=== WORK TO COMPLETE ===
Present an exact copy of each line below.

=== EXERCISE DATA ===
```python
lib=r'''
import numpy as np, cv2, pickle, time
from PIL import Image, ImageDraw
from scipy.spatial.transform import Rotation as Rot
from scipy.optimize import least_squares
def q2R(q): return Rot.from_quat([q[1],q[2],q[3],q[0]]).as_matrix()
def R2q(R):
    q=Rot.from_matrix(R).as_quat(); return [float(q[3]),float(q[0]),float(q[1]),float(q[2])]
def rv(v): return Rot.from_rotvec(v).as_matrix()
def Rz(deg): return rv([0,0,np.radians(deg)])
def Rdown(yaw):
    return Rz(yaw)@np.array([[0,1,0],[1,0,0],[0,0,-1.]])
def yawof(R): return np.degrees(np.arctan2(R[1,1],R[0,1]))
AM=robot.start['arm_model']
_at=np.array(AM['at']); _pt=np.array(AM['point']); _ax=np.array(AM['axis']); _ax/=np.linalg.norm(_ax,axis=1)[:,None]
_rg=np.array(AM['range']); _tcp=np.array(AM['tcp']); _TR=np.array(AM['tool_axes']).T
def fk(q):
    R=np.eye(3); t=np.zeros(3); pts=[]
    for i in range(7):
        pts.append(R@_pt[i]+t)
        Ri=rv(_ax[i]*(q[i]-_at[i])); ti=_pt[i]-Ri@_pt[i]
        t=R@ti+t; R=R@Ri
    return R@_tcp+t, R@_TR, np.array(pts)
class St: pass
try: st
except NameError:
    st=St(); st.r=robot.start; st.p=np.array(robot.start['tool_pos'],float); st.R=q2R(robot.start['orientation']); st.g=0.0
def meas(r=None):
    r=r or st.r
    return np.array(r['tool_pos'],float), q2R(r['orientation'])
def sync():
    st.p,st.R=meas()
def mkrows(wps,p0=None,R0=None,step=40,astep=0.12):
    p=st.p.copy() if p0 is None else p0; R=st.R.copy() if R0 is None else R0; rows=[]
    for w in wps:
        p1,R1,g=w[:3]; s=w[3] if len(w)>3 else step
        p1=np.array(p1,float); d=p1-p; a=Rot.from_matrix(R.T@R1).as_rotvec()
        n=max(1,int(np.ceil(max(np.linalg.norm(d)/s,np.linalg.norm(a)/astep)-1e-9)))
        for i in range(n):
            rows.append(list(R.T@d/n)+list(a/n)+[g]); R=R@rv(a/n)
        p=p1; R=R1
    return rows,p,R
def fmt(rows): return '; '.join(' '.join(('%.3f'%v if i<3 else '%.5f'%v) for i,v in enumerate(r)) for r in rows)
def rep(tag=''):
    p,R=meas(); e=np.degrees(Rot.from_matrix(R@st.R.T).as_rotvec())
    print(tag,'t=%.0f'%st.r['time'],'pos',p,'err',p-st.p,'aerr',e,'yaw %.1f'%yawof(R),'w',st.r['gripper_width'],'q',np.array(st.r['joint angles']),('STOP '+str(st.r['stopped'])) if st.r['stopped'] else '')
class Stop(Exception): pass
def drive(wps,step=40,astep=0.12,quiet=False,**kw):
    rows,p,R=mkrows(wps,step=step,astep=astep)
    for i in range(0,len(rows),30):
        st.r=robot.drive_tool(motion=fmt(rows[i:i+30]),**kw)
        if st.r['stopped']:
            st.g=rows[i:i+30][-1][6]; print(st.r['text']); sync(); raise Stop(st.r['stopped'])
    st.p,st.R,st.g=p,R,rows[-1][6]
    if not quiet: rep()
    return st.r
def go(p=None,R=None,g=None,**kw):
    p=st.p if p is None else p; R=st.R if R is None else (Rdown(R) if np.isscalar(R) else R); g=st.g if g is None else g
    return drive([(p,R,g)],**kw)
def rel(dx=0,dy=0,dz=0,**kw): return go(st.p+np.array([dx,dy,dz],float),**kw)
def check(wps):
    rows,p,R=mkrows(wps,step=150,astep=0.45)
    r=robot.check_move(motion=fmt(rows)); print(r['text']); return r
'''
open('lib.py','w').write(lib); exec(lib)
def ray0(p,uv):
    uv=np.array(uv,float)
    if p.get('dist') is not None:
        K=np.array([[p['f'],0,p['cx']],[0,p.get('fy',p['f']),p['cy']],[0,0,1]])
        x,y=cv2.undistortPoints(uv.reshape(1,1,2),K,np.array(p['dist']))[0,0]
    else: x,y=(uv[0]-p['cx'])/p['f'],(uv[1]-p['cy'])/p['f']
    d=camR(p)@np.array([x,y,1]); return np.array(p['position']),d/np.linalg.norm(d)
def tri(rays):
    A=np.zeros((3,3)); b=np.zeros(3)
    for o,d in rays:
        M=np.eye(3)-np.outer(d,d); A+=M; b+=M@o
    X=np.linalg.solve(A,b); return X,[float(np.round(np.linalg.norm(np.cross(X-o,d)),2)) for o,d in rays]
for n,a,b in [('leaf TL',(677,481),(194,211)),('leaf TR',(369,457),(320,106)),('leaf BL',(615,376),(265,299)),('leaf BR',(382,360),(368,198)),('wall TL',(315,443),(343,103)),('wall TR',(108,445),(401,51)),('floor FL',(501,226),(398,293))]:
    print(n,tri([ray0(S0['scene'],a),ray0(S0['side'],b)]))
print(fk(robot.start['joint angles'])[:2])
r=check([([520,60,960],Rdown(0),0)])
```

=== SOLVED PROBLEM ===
```python
lib=r'''
import numpy as np, cv2, pickle, time
from PIL import Image, ImageDraw
from scipy.spatial.transform import Rotation as Rot
from scipy.optimize import least_squares
def q2R(q): return Rot.from_quat([q[1],q[2],q[3],q[0]]).as_matrix()
def R2q(R):
    q=Rot.from_matrix(R).as_quat(); return [float(q[3]),float(q[0]),float(q[1]),float(q[2])]
def rv(v): return Rot.from_rotvec(v).as_matrix()
def Rz(deg): return rv([0,0,np.radians(deg)])
def Rdown(yaw):
    return Rz(yaw)@np.array([[0,1,0],[1,0,0],[0,0,-1.]])
def yawof(R): return np.degrees(np.arctan2(R[1,1],R[0,1]))
AM=robot.start['arm_model']
_at=np.array(AM['at']); _pt=np.array(AM['point']); _ax=np.array(AM['axis']); _ax/=np.linalg.norm(_ax,axis=1)[:,None]
_rg=np.array(AM['range']); _tcp=np.array(AM['tcp']); _TR=np.array(AM['tool_axes']).T
def fk(q):
    R=np.eye(3); t=np.zeros(3); pts=[]
    for i in range(7):
        pts.append(R@_pt[i]+t)
        Ri=rv(_ax[i]*(q[i]-_at[i])); ti=_pt[i]-Ri@_pt[i]
        t=R@ti+t; R=R@Ri
    return R@_tcp+t, R@_TR, np.array(pts)
class St: pass
try: st
except NameError:
    st=St(); st.r=robot.start; st.p=np.array(robot.start['tool_pos'],float); st.R=q2R(robot.start['orientation']); st.g=0.0
def meas(r=None):
    r=r or st.r
    return np.array(r['tool_pos'],float), q2R(r['orientation'])
def sync():
    st.p,st.R=meas()
def mkrows(wps,p0=None,R0=None,step=40,astep=0.12):
    p=st.p.copy() if p0 is None else p0; R=st.R.copy() if R0 is None else R0; rows=[]
    for w in wps:
        p1,R1,g=w[:3]; s=w[3] if len(w)>3 else step
        p1=np.array(p1,float); d=p1-p; a=Rot.from_matrix(R.T@R1).as_rotvec()
        n=max(1,int(np.ceil(max(np.linalg.norm(d)/s,np.linalg.norm(a)/astep)-1e-9)))
        for i in range(n):
            rows.append(list(R.T@d/n)+list(a/n)+[g]); R=R@rv(a/n)
        p=p1; R=R1
    return rows,p,R
def fmt(rows): return '; '.join(' '.join(('%.3f'%v if i<3 else '%.5f'%v) for i,v in enumerate(r)) for r in rows)
def rep(tag=''):
    p,R=meas(); e=np.degrees(Rot.from_matrix(R@st.R.T).as_rotvec())
    print(tag,'t=%.0f'%st.r['time'],'pos',p,'err',p-st.p,'aerr',e,'yaw %.1f'%yawof(R),'w',st.r['gripper_width'],'q',np.array(st.r['joint angles']),('STOP '+str(st.r['stopped'])) if st.r['stopped'] else '')
class Stop(Exception): pass
def drive(wps,step=40,astep=0.12,quiet=False,**kw):
    rows,p,R=mkrows(wps,step=step,astep=astep)
    for i in range(0,len(rows),30):
        st.r=robot.drive_tool(motion=fmt(rows[i:i+30]),**kw)
        if st.r['stopped']:
            st.g=rows[i:i+30][-1][6]; print(st.r['text']); sync(); raise Stop(st.r['stopped'])
    st.p,st.R,st.g=p,R,rows[-1][6]
    if not quiet: rep()
    return st.r
def go(p=None,R=None,g=None,**kw):
    p=st.p if p is None else p; R=st.R if R is None else (Rdown(R) if np.isscalar(R) else R); g=st.g if g is None else g
    return drive([(p,R,g)],**kw)
def rel(dx=0,dy=0,dz=0,**kw): return go(st.p+np.array([dx,dy,dz],float),**kw)
def check(wps):
    rows,p,R=mkrows(wps,step=150,astep=0.45)
    r=robot.check_move(motion=fmt(rows)); print(r['text']); return r
'''
open('lib.py','w').write(lib); exec(lib)
def ray0(p,uv):
    uv=np.array(uv,float)
    if p.get('dist') is not None:
        K=np.array([[p['f'],0,p['cx']],[0,p.get('fy',p['f']),p['cy']],[0,0,1]])
        x,y=cv2.undistortPoints(uv.reshape(1,1,2),K,np.array(p['dist']))[0,0]
    else: x,y=(uv[0]-p['cx'])/p['f'],(uv[1]-p['cy'])/p['f']
    d=camR(p)@np.array([x,y,1]); return np.array(p['position']),d/np.linalg.norm(d)
def tri(rays):
    A=np.zeros((3,3)); b=np.zeros(3)
    for o,d in rays:
        M=np.eye(3)-np.outer(d,d); A+=M; b+=M@o
    X=np.linalg.solve(A,b); return X,[float(np.round(np.linalg.norm(np.cross(X-o,d)),2)) for o,d in rays]
for n,a,b in [('leaf TL',(677,481),(194,211)),('leaf TR',(369,457),(320,106)),('leaf BL',(615,376),(265,299)),('leaf BR',(382,360),(368,198)),('wall TL',(315,443),(343,103)),('wall TR',(108,445),(401,51)),('floor FL',(501,226),(398,293))]:
    print(n,tri([ray0(S0['scene'],a),ray0(S0['side'],b)]))
print(fk(robot.start['joint angles'])[:2])
r=check([([520,60,960],Rdown(0),0)])
```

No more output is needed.